(related to Definition: Adjacency Matrix)
The following figure shows a digraph \(D\) with \(6\) vertices and some edges:
This digraph has the adjacency matrix. $$\begin{array}{cccccccc} & & a & b & c & d & e & f \cr & & \downarrow & \downarrow & \downarrow & \downarrow & \downarrow & \downarrow \cr a & \rightarrow & 0 & 1 & 1 & 1 & 0 & 0 \cr b & \rightarrow & 2 & 0 & 0 & 0 & 0 & 0 \cr c & \rightarrow & 0 & 3 & 0 & 0 & 0 & 0 \cr d & \rightarrow & 0 & 0 & 0 & 0 & 2 & 0 \cr e & \rightarrow & 0 & 0 & 0 & 0 & 1 & 0 \cr f & \rightarrow & 0 & 0 & 0 & 0 & 0 & 0 \cr \end{array}$$
Please note that an adjacency matrix of a digraph * is in general not symmetric, * diagonal elements \(\neq 0\) indicate loops, * elements of \( > 1 \) indicate multiple edges.

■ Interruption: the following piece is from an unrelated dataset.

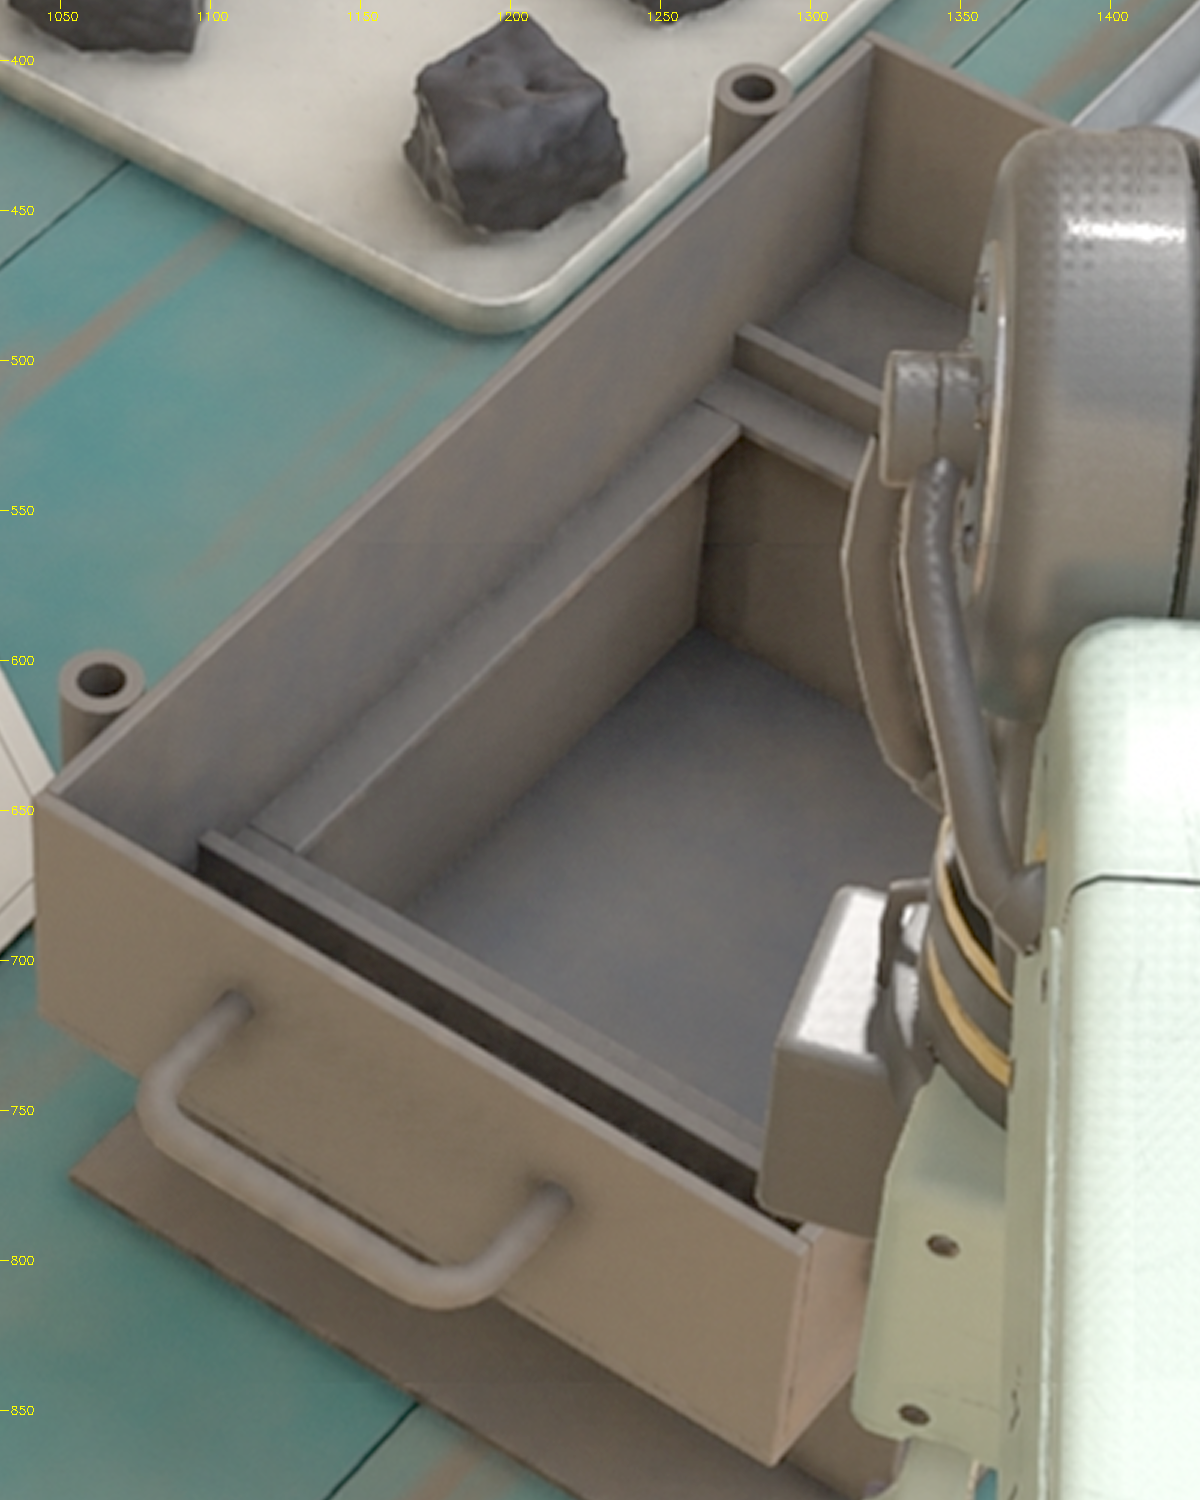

The figure below demonstrates a similar graph with \(G\) with \(6\) vertices and some edges:
The adjacency matrix of this graph is given by
$$ \begin{array}{cccccccc} & & a & b & c & d & e & f \cr & & \downarrow & \downarrow & \downarrow & \downarrow & \downarrow & \downarrow \cr a & \rightarrow & 0 & 3 & 1 & 1 & 0 & 0 \cr b & \rightarrow & 3 & 0 & 3 & 0 & 0 & 0 \cr c & \rightarrow & 1 & 3 & 0 & 0 & 0 & 0 \cr d & \rightarrow & 1 & 0 & 0 & 0 & 2 & 0 \cr e & \rightarrow & 0 & 0 & 0 & 2 & 1 & 0 \cr f & \rightarrow & 0 & 0 & 0 & 0 & 0 & 0 \cr \end{array} $$
Please note that an adjacency matrix of a graph is * always symmetric, * diagonal elements \(\neq 0\) indicate loops, * elements of \( > 1 \) indicate multiple edges.